You do make some good points as far as the sex industry, and that sex is pretty much all business there, but if sex doesnt build up to relationships, why do so many porn people end up dating their co-workers? From what I understand, and believe me I want to understand more, lol, the shoots are fairly quick and it seems like the sex bonds them as much as the time spent together.

Honestly, in your profession, you would know much more than me about if sex is the reason people break up, I dont have inside scoop. Did Roman Heart and Ben Bradley break up because of personality traits, or was sex involved? I am really not trying to be preachy, what works for you, works for you, but I was just concerned you were not getting the intimacy from your boyfriend could have some bearing on your open relationship.

I could never have a boyfriend, soulmate that needed the intimacy of sex outside our relationship, because I would give him all the sex he wants, whenever he wants. Maybe I am just projecting my values on you, and I am sorry, but I really do feel that sex is a big reason why people dont stay together. My only question is, and I am serious, what is sex to you if it is not intimate? A way to just get off? A chance to check out a different hot body than you have waiting at home? I am honestly curious as to what sex means to other people that it doesnt mean to me. I need to see what I might be missing, lol.

5:17 AM  
Blogger Jason Sechrest said...

So many people date their co-workers in the sex industry for the same reason so many people date their co-workers in any industry. ;-)

Personally, I don't want sex to be the centerpiece of a relationship. It is fleeting. It fades. And you will always be attracted to other people. That is not where I want the majority of my "intimacy" stemming from. And I think putting so much importance on it is what has ruined a lot of relationships.

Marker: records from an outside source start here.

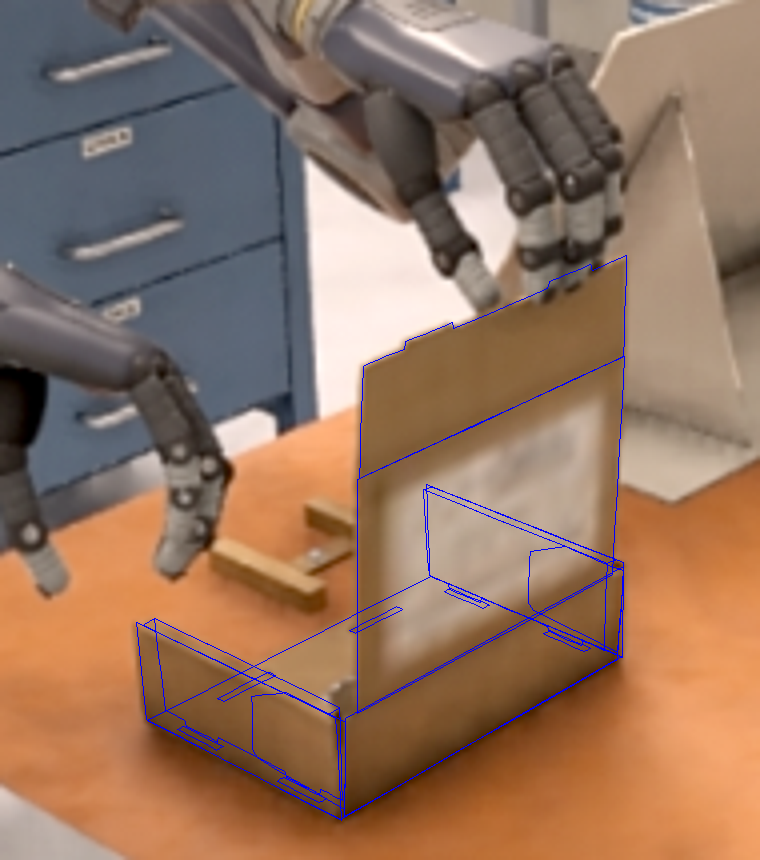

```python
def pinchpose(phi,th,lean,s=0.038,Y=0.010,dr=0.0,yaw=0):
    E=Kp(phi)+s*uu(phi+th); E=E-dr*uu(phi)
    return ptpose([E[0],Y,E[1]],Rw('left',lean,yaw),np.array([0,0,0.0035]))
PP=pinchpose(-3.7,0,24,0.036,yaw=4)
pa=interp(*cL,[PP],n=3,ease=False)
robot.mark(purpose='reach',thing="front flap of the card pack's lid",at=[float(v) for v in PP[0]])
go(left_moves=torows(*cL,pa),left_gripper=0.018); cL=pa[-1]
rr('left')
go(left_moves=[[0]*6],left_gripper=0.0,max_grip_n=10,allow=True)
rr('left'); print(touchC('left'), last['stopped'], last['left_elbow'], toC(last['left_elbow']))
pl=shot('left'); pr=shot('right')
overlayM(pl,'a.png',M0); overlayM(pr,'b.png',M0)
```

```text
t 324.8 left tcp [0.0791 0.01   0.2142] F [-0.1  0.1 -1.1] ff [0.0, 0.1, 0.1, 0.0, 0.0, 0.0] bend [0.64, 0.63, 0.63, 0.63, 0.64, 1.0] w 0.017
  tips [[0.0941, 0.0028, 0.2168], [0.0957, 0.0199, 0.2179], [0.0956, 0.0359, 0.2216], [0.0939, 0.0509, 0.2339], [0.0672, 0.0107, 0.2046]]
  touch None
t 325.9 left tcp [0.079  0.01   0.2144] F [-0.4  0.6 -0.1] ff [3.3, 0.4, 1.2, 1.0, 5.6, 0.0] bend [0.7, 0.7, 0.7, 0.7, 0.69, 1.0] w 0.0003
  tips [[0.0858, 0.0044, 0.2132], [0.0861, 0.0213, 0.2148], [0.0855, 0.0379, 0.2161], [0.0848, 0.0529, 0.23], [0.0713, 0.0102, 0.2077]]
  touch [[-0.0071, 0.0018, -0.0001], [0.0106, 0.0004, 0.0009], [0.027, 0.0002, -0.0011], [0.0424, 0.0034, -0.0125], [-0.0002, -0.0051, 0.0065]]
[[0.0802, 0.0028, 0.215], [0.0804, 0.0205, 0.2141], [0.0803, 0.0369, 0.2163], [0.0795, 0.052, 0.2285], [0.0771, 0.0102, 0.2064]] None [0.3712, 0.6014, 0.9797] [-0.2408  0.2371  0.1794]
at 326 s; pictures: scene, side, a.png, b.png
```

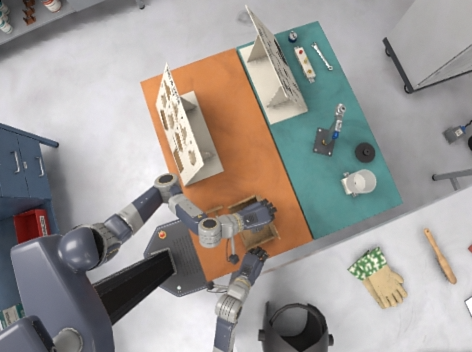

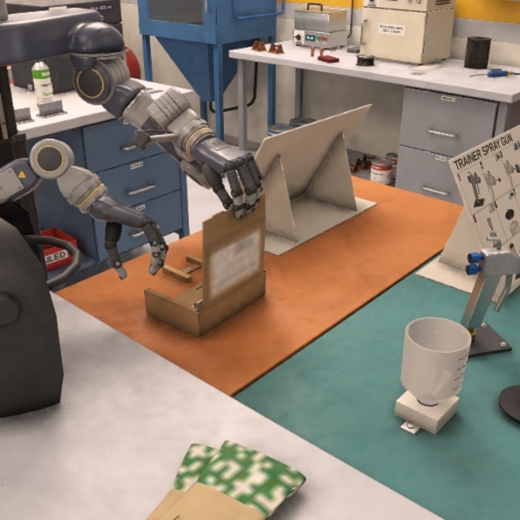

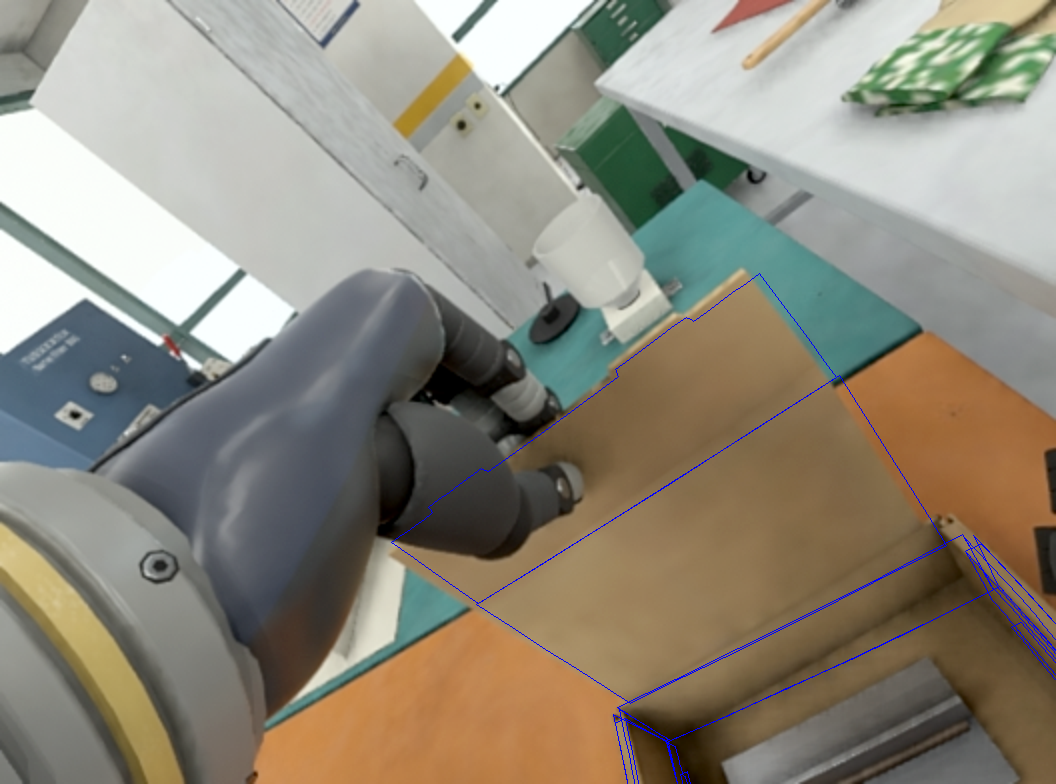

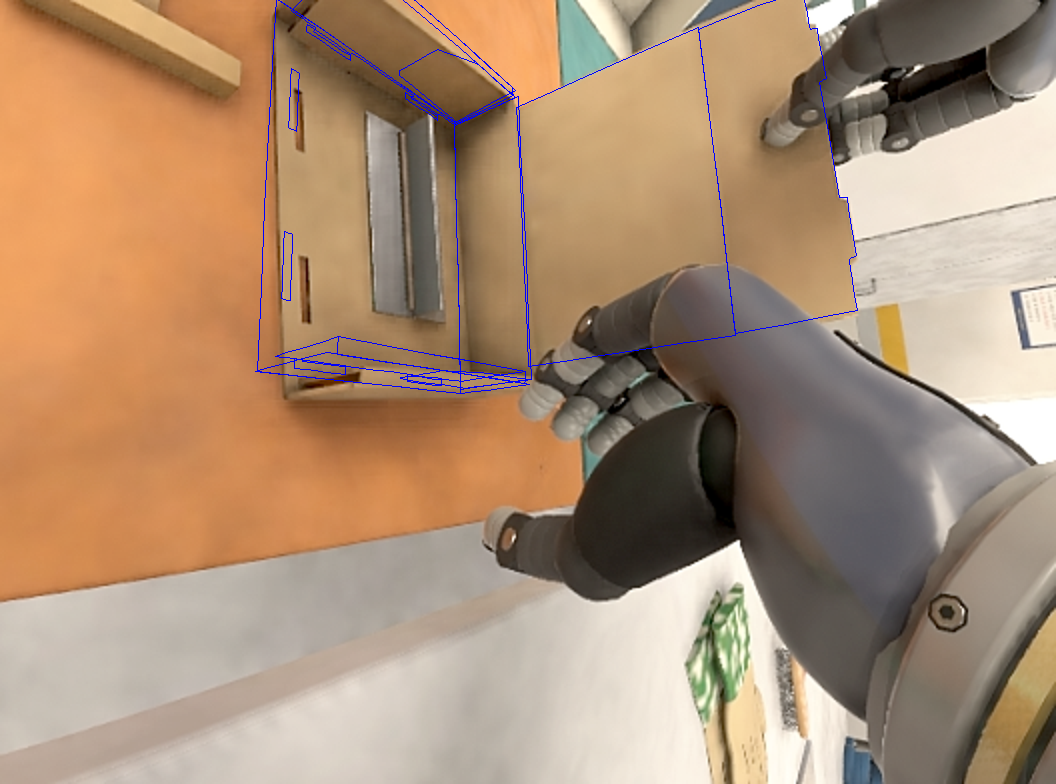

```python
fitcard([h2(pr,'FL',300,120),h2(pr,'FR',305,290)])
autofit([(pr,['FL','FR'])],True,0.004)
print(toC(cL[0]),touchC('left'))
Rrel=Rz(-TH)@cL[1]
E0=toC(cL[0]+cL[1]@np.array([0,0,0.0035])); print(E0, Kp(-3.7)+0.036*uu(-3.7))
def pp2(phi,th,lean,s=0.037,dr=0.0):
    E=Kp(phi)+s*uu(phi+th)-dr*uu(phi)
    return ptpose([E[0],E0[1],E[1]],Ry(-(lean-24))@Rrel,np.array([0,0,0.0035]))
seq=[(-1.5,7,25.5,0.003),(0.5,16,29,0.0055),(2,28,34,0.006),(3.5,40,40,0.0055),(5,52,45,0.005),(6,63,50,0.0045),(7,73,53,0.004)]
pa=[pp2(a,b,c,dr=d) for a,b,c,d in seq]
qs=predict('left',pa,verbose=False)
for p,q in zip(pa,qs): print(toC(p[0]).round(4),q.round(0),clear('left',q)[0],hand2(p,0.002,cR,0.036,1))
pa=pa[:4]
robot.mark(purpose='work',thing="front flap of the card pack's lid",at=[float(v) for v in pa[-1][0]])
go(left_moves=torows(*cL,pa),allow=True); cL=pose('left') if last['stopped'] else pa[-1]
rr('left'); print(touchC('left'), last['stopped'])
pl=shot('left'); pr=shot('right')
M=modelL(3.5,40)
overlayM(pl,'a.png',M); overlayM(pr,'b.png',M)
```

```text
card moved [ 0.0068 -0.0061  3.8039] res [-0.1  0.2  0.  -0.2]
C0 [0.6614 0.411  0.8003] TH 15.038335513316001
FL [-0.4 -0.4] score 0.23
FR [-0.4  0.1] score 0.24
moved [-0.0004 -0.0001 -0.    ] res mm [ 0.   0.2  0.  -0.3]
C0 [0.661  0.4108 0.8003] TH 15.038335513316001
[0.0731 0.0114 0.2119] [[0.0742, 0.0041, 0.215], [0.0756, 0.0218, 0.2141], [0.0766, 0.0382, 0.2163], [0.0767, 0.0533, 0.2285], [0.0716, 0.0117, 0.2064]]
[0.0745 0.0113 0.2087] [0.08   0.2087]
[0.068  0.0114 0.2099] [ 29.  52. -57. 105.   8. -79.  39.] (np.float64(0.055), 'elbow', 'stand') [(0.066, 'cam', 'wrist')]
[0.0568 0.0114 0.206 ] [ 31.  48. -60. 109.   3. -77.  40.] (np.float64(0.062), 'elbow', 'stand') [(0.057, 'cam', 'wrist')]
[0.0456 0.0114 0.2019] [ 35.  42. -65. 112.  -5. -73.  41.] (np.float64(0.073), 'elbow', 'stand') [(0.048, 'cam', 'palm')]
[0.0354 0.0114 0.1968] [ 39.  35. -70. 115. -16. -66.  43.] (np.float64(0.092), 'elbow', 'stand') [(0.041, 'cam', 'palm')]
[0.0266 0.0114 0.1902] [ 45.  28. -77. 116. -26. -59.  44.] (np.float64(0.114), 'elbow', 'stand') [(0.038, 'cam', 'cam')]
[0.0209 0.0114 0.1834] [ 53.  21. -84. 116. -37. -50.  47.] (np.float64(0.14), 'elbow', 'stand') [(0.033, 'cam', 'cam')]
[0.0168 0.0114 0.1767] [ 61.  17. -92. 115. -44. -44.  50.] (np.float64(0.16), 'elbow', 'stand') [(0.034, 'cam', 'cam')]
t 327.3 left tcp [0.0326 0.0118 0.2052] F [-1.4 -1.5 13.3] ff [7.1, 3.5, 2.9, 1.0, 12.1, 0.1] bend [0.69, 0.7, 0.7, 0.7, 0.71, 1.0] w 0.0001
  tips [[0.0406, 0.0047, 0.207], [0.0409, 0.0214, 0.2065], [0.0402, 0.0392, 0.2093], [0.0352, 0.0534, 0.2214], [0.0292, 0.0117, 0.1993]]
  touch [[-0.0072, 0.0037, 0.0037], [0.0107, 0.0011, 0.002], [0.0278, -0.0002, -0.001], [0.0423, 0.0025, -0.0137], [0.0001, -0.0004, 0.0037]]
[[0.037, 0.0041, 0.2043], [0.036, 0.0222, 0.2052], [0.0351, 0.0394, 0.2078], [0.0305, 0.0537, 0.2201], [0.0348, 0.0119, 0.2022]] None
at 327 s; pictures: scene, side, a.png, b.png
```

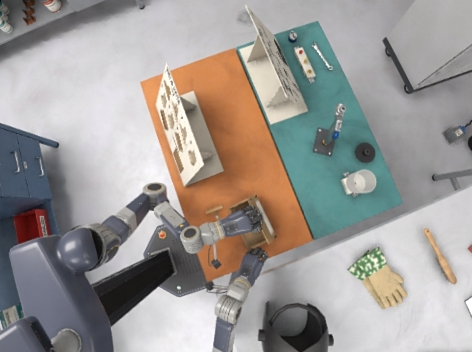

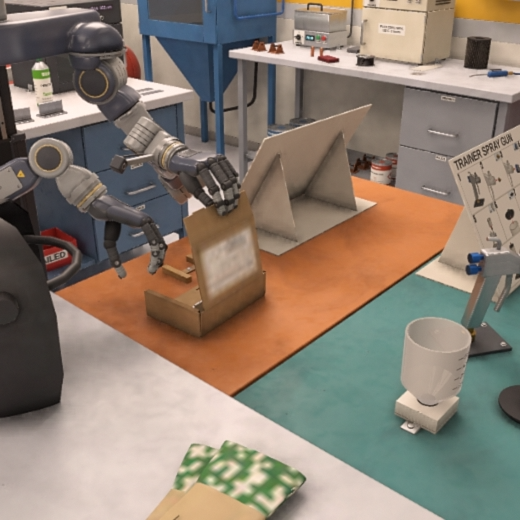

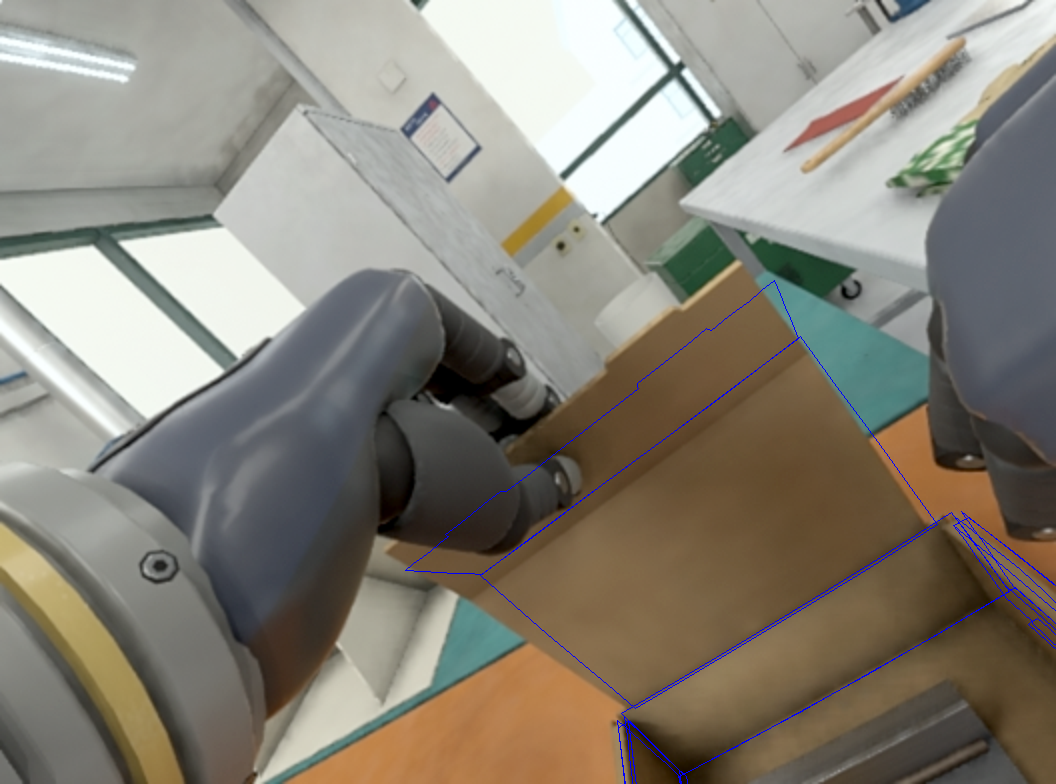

I know a lot of "swingers" -- especially in straight porn -- who have been happily married for over ten years. That doesn't mean that lifestyle will work for everyone. People have different priorities and to not allow them their personal priorities and deem to know what marriage should and should not be between two people is no different than the people picketing gays rights to that union. Those kind of judgment calls castrate someone's freedom just as much.

As for the porn world, about 90% of the open relationships I've witnessed have not ended because of sex issues. It's always been something deeper than that. Which makes sense I suppose. If they didn't put emotional importance into that in the first place, why would they break up over it? I must say though that as for the other 10%, I have found that while they may end the relationship over sex issues, that was merely a branch of a much more deep seeded problem - ie. insecurities, lack of trust, etc. And let's face it - neither monogamy or "open relationships" will fix those problems. Sex is way too often used as our own personal security blanket. But the fabric is too flimsy and so easily stained.

9:36 AM  
Anonymous Anonymous said...

Destiny is always a big tease to human being. when you want to make it happen, it never happen. just as you thought something will never works out, it works out nicely.

I do put efforts in relationship too, being who i am, pretty lovely and caring and others. But I don't expect the same in return, because, that's where the bomb is being planted in the relationship (that's how I see it and doesn't work in all cases). if we're meant to be together, we'll be together, no matter how hard you work on or just being a slacker. if it doesn't work out at the end, too bad. May be I'm too dumb, but at least I did and I cherish it.

2001? that's the year of my biggest turning point to date and the year of me turning from the innocent personality to a complex one.